Der erste Frost in diesem Jahr brachte die Antwort. In dieser Nacht erfroren alle Blätter auf Folias Ast und natürlich auch Folia selbst. Sie fielen unsanft auf die Erde nieder und verrotteten, wie all die anderen Blätter des Baumes ....


3. Akt


Folia blinzelte vorsichtig ins helle Sonnenlicht. Ihr Kopf dröhnte, als hätte sie einen schweren Kater. Langsam gewöhnte sie sich an die Helligkeit. Sie reckte sich und streckte sich und begann zu wachsen. Als sie nach unten blickte, sah sie einen völlig kahlen Ast. Er wirkte sehr befremdlich neben all der grünen Pracht. Da erinnerte sie sich an ihr vorhergehendes Leben und wurde von großer Scham erfüllt. Sie und ihre Freunde hatten in ihrem Übermut ganz vergessen, wem sie ihr Leben verdankten. Nun gab es auf diesem Ast keine Blätter, keine Blüten, keine Früchte und keine neuen Zweige mehr und das war alles war Folias Schuld. 


Aber warum lebte sie wieder? Hatte sie ein neues Leben überhaupt noch verdient? Warum war der Baum nicht böse auf sie? Warum gab er ihr weiterhin zu Trinken? Folia überkam eine tiefe Dankbarkeit für diese neue Chance. Sie wollte sich nicht mehr auf Kosten anderer vergnügen. und  beschloss, endlich wieder ihrer Bestimmung nachzukommen.


Folia arbeitete Tag und Nacht für das Wohl des Baumes. Sie produzierte Energie für Früchte und Zweige. und versorgte die Natur mit frischem Sauerstoff. Die Arbeit machte sie nicht müde. Ganz im Gegenteil:. Es freute sie, etwas aktiv zur Schöpfung beizutragen zu können. Sie fühlte sich Eins mit allen Blättern des Baumes, mit dem Baum, mit der Wiese, mit dem Himmel, mit den Wolken, der Sonne – ja sogar mit dem gesamten Sternenhimmel in der Nacht. Folia war von einer tiefen Glückseligkeit erfüllt, die sie bis dahin nicht gekannt hatte. 

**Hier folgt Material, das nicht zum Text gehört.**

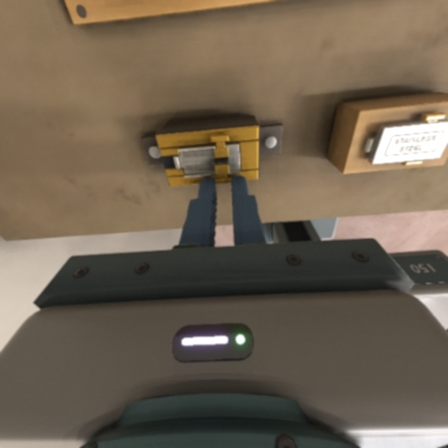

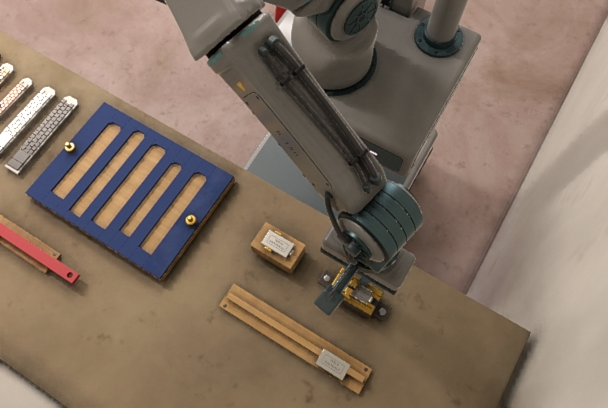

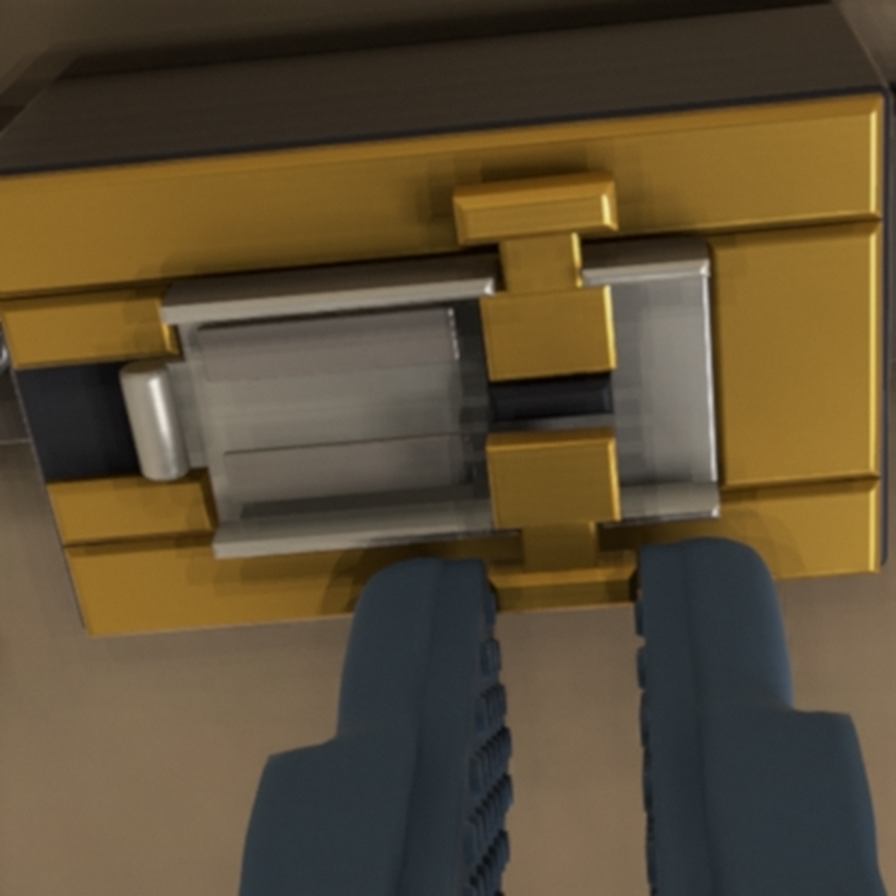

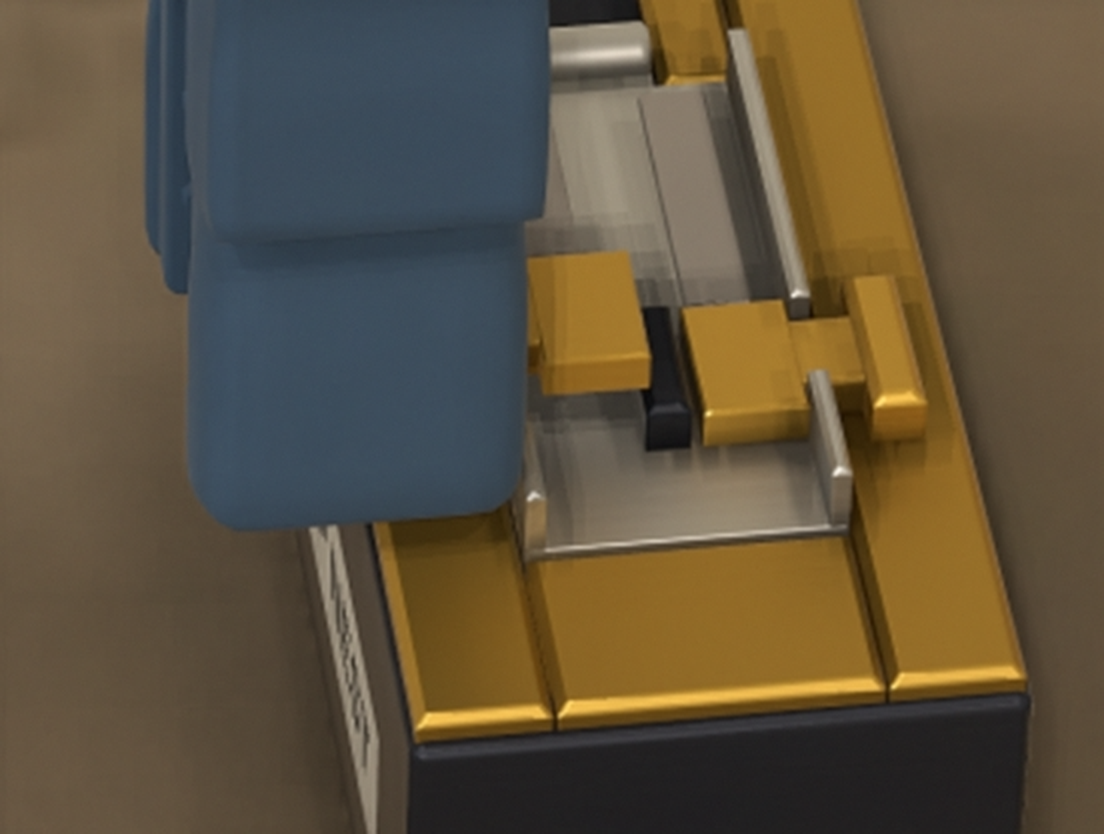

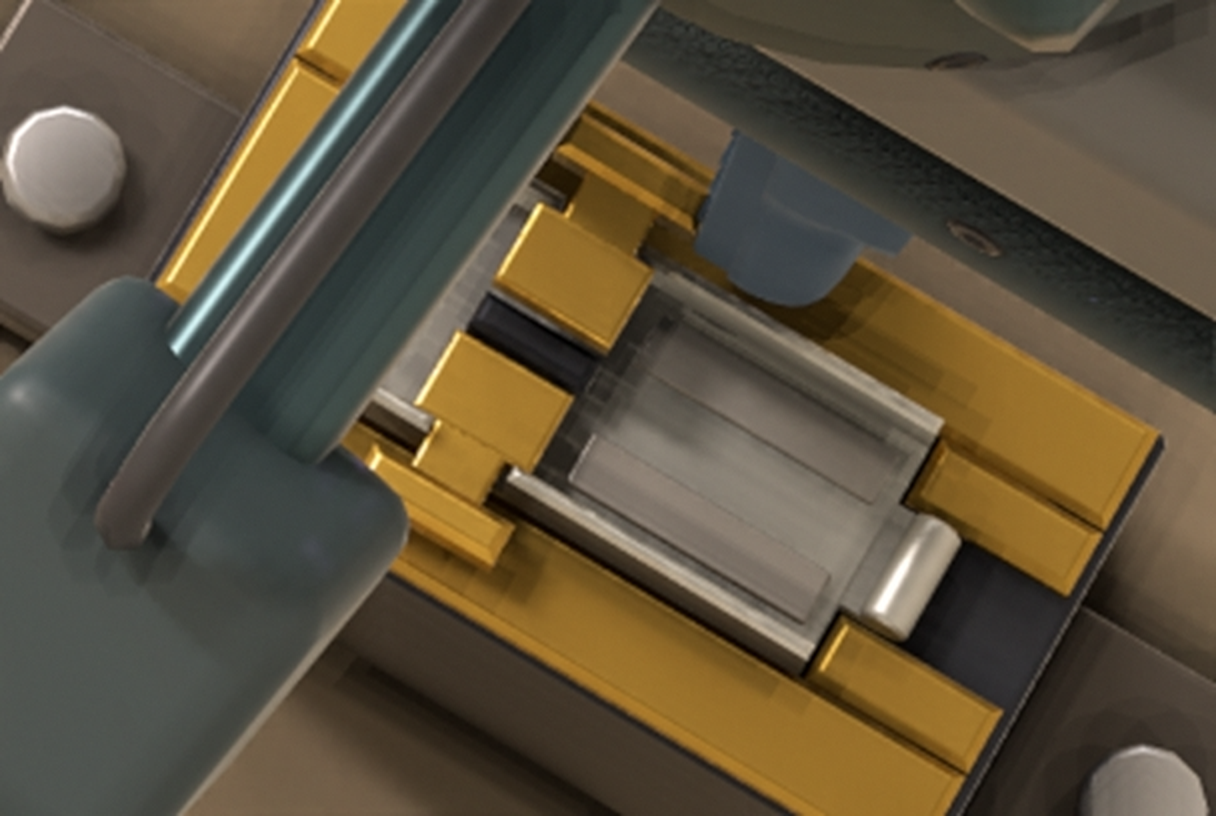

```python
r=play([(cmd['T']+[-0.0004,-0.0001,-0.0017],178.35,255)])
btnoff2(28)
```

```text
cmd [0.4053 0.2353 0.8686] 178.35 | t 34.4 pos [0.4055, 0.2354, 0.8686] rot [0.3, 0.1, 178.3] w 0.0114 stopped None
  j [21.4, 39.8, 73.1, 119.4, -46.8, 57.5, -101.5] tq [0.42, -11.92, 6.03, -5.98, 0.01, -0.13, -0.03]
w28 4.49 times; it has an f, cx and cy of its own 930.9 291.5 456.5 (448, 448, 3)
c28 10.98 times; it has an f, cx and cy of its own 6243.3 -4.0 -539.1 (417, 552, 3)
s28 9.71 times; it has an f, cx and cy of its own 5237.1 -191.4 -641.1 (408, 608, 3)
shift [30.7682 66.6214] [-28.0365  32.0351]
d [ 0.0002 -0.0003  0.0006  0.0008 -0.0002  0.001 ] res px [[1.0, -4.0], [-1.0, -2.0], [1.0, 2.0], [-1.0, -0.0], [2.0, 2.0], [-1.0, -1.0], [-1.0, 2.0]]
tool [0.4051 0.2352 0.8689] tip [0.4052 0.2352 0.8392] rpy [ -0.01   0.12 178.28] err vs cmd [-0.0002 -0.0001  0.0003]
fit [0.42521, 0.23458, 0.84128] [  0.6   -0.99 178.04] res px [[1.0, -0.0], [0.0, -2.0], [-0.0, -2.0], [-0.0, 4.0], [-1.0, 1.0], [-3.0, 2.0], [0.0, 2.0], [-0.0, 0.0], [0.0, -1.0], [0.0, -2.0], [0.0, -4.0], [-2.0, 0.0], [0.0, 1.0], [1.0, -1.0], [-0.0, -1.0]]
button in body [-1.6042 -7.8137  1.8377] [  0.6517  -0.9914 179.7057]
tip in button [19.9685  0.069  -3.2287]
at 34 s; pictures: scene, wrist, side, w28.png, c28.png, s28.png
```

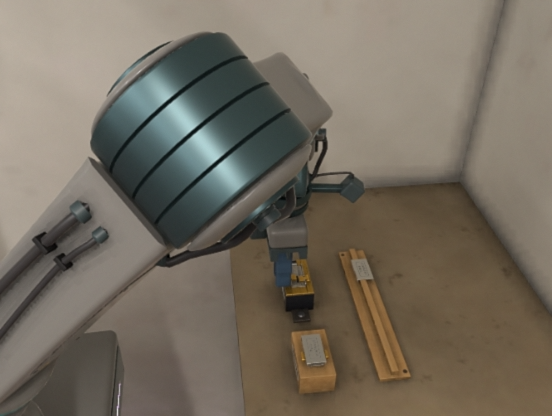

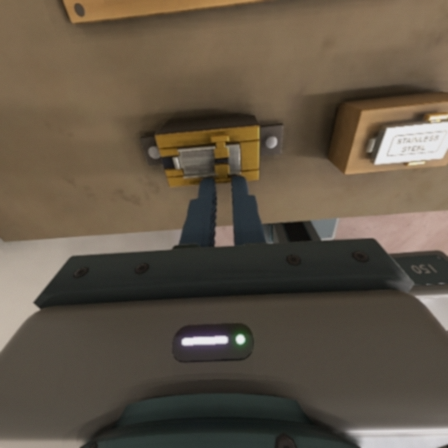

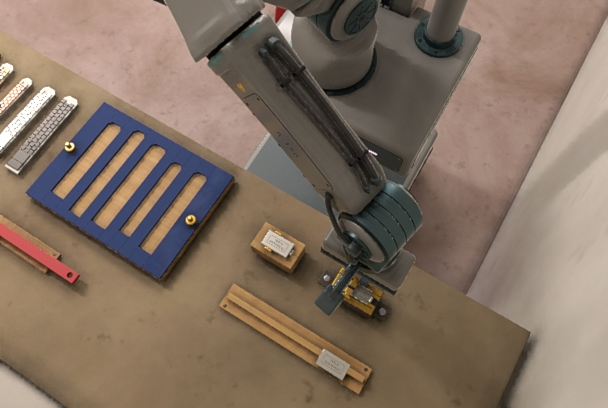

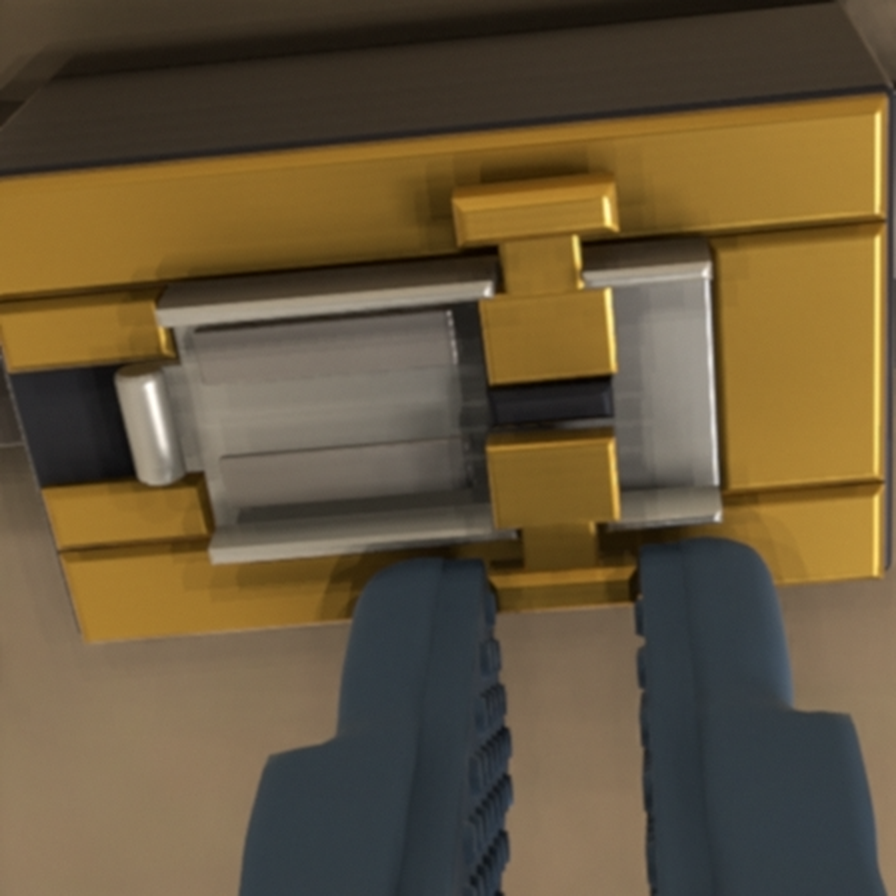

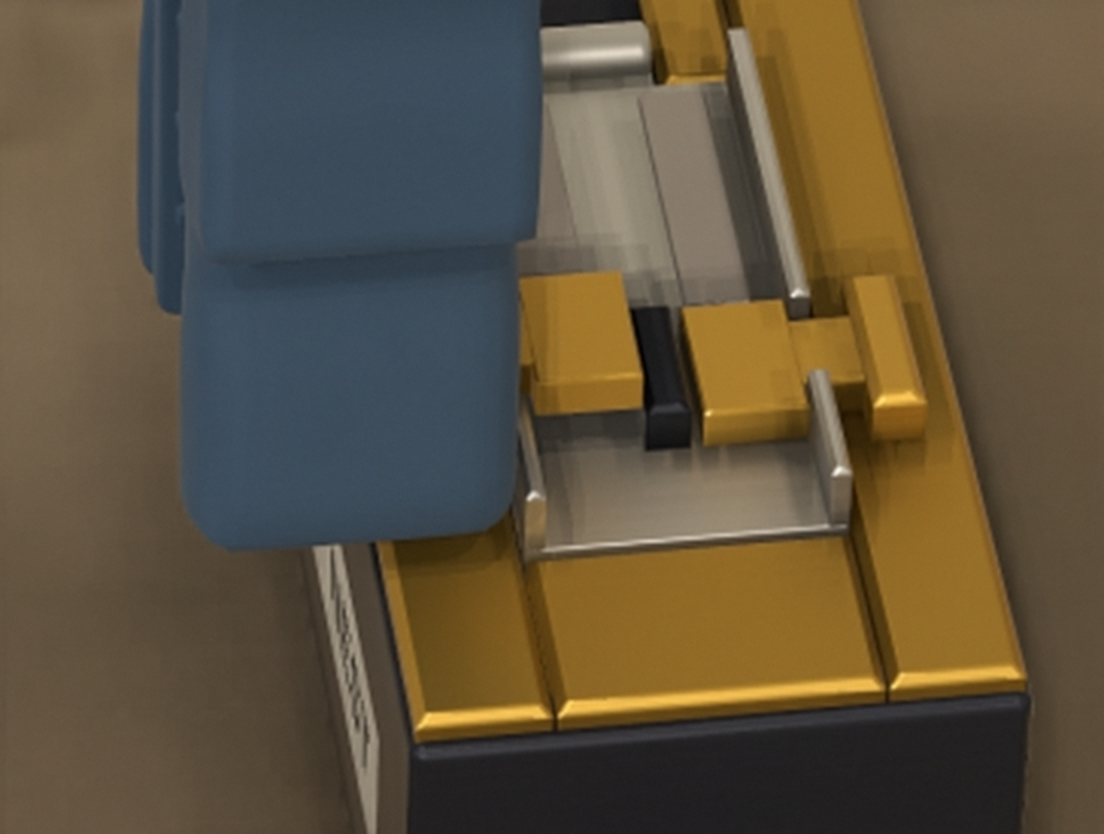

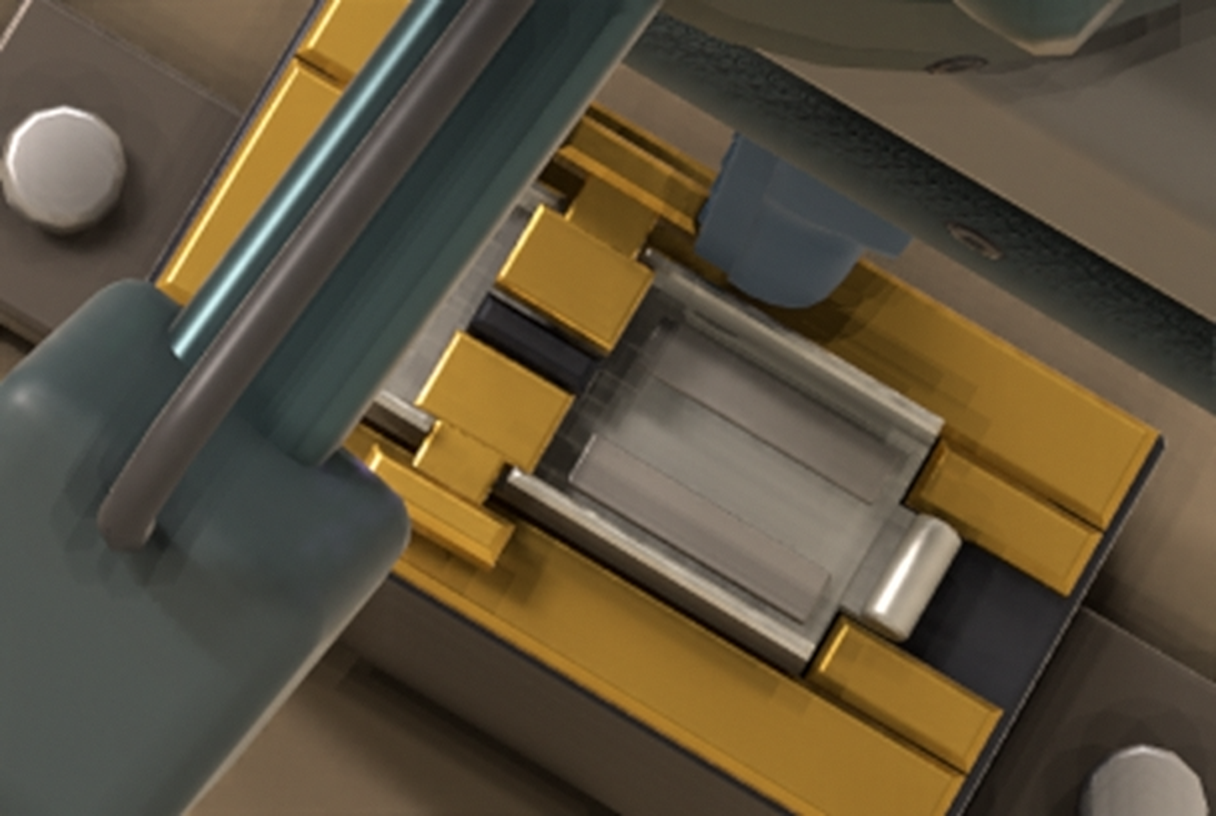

Von nun an war jeder Tag ein schöner Tag. Folia freute sich über jeden Sonnenstrahl, mit dessen Hilfe sie Energie herstellen konnte. Sie freute sich über jeden Regentropfen, der ihren Baum und damit auch sie selbst mit Wasser versorgte. Während Folia früher immer etwas unternehmen musste, um Spaß zu haben, war sie nun glücklich, egal was passierte. 


Als schließlich der Herbst kam, freute sie sich darauf, ihr Blattgrün dem Baum für Blüten und Blätter des kommenden Jahres zu schenken. Sie freute sich, als ein sie Windstoß vom Baum riss und durch die Luft wirbelte. Ja sie freute sich sogar, während sie am Boden verwittere, schließlich würde ihr Humus wieder Nahrung für ihren Baum und ihre Wiese sein ...


4. Akt 


Und wieder begann ein neues Frühjahr. Folia  erwachte aus einem langen, tiefen Schlaf. Sie reckte sich und streckte sich. Dann hielt sie inne. Irgend etwas war anders als sonst. Ihre Füße fühlten sich kühl und feucht an. Sie schaute sich um. Statt auf einem Ast, saß sie nun inmitten der saftig grünen Wiese. In der Ferne sah sie ihren guten alten Baum in voller Blütenpracht.


Was war nur passiert? 


Folia wurde größer und größer. Zuerst war sie ein Blatt, doch dann verwandelte sie sich in einen kleinen Stamm. Aus dem Stamm sprossen kleine Äste und daraus kleine Zweige und überall wuchsen neue Blätter. 


Aus Folia war ein neuer Baum geworden. Sie hatte alles gelernt, was ein Blatt nur lernen kann. und war nun reif für ihre neue Aufgabe.